Surrey Satellite (UK) are apparently working on a number of R&D projects alongside building the nav payloads for the Galileo FOC SVs. TechDemoSat-1 is an innovative UK technology platform that includes a GPS reflectometry experiment to measure wave intensity for marine weather services. Apparently there is little weather information for large areas of the world’s oceans, and this may help to solve a major marine nav issue.
Nottingham University (UK) is working on predictive integrity for UAVs. GNSS signal outage/degradation in flight, caused by antenna obscuration, multipath, fading due to adverse geometry and Doppler shift, are critical for UAVs. Nottingham modeling is aimed at real-time avoidance of safety-critical flight conditions and fast recovery of navigation performance following GNSS data losses.
Trusted Positioning (Canada) is moving quickly down the indoor location path and has some neat software integration solutions for cell phones using signals of opportunity, pressure sensors and MEMS. The company sees the initial market being for things like mapping indoor locations, iteratively improving positioning, and location-based advertising.
Spirent GSS6425 record and playback system.
Spirent has released the GSS6425, which is a highly portable simulation system for recording live GPS L1/L2/L5, GLONASS L1/L2/L3, BeiDou-2 B1/B2, Galileo E1/E5, QZSS L1/L2/L5 and SBAS signals in the field — for repeated replay in the lab.

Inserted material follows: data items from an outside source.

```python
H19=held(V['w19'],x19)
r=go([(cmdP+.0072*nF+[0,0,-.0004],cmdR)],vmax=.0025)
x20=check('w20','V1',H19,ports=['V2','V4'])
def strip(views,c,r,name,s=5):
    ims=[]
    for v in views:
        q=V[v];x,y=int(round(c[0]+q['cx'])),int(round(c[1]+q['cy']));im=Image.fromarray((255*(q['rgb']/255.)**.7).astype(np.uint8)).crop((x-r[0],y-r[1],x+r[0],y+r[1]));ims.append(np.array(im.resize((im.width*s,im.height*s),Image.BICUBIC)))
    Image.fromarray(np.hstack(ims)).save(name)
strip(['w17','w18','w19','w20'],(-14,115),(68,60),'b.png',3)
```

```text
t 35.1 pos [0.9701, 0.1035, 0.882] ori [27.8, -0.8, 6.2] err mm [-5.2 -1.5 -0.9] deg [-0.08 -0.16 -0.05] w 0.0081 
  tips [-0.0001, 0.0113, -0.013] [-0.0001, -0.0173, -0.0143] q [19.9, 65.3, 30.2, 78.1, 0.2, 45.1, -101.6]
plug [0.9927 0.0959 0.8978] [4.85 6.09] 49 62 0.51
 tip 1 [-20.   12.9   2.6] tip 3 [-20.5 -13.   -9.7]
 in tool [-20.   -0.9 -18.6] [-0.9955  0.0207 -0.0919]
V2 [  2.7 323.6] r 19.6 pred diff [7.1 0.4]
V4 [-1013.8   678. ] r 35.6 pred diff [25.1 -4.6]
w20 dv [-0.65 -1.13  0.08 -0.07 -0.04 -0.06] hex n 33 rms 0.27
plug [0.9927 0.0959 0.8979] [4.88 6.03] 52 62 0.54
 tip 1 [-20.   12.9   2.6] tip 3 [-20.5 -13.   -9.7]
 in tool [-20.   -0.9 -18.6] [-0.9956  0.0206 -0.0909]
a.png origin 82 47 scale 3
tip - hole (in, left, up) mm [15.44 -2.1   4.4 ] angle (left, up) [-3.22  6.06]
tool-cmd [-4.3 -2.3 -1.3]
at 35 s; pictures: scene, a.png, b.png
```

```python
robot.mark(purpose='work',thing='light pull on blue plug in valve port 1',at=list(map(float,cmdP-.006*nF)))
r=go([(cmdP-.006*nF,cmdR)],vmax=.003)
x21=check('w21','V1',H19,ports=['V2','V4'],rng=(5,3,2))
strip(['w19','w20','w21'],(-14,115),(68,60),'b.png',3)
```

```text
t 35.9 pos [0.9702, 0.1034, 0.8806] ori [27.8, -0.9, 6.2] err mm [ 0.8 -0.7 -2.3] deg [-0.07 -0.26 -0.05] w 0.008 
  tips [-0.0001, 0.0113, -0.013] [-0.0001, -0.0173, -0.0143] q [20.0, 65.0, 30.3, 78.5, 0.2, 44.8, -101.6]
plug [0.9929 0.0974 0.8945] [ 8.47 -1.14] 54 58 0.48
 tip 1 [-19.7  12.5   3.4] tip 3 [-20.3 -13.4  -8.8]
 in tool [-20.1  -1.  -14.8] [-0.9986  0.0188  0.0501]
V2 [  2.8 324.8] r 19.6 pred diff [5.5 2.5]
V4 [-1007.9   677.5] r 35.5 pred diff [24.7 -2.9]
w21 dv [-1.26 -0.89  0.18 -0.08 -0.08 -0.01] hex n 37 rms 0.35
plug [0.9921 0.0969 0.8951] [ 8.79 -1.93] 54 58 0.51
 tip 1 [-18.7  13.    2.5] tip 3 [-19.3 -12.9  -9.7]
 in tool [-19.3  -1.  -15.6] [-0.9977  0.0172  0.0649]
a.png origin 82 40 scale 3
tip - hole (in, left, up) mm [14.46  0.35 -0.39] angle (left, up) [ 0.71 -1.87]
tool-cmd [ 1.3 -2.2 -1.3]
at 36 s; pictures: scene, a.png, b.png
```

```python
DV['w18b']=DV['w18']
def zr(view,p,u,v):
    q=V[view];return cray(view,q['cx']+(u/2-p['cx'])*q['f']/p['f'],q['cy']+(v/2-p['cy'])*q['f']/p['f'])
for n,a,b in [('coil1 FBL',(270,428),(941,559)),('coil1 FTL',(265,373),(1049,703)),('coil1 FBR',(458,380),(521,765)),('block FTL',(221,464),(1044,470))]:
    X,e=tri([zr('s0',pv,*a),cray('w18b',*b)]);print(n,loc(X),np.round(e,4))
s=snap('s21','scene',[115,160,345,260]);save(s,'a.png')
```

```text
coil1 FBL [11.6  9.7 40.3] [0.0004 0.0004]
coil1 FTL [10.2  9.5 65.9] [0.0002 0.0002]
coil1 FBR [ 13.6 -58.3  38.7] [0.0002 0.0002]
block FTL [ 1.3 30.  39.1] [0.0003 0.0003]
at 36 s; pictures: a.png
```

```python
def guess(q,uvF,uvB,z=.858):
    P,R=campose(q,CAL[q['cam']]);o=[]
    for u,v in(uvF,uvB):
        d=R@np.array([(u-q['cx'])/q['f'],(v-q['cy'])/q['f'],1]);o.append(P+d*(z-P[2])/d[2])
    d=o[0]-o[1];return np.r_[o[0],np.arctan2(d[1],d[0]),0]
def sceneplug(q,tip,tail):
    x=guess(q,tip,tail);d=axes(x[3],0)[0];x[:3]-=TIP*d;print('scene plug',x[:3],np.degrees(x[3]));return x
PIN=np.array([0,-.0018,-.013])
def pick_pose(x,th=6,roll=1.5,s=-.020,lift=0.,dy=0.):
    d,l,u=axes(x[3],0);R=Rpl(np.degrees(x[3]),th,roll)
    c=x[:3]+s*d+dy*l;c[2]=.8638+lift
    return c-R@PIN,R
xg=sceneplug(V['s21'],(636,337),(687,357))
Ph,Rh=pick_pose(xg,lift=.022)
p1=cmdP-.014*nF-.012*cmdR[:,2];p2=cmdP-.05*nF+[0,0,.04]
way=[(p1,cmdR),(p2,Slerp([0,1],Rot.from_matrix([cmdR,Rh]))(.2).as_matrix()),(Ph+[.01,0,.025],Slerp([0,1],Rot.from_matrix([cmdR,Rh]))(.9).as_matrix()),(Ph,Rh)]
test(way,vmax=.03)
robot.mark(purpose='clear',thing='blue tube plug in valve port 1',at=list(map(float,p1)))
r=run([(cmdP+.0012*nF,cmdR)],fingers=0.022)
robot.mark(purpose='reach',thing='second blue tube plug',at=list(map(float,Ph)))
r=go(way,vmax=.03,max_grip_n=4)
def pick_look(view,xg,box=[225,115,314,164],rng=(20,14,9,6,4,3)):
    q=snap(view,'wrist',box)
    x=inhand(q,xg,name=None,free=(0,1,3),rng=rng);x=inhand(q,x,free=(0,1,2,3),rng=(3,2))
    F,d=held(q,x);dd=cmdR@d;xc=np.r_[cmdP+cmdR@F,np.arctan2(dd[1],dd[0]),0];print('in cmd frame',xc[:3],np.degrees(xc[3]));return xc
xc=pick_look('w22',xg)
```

BeiDou has been introduced across the Spirent simulation product line, and Spirent released information on sophisticated spoofing simulation.
IFEN (Germany) is also working on spoofing, has added BeiDou B1 and B2 signals, has added a four multi-RF output capability, and is working on automotive gyro and odometer testing capability.
R&S DDF007 Portable I/F Direction Finder.
Rohde & Schwarz had an extensive display of capability alongside its SMBV 100A GNSS simulator. An impressive array of spectrum analyzers and generators, with one set-up catching my eye — the DDF007 portable interference detection system used by government agencies for tracking down jammers.
I didn’t get to everyone’s booth, and I just didn’t have the space to cover everything, but I’d call this a reasonable cross section of the exhibitors; to some degree its a summary of the panels and includes some of the corridor discussions typical of ION.
So, I would call this another successful ION show, and I’m looking forward to next year’s ION GNSS+ conference in my neck of the woods in Tampa, Florida, in September. It would seem that the interest level remains high across academia, agencies and industry — but those of us who may still want to see new business as payback for the investment of attending and/or exhibiting, I think we would have preferred still more commercial content.
ION remains a place to meet and greet customers and people working across multiple market segments, where system providers can brief us and mix with users, and the intensity of technology development and research can be shared and sampled. It’s still an invaluable place to visit once a year if you are connected in any way to the GNSS industry and community.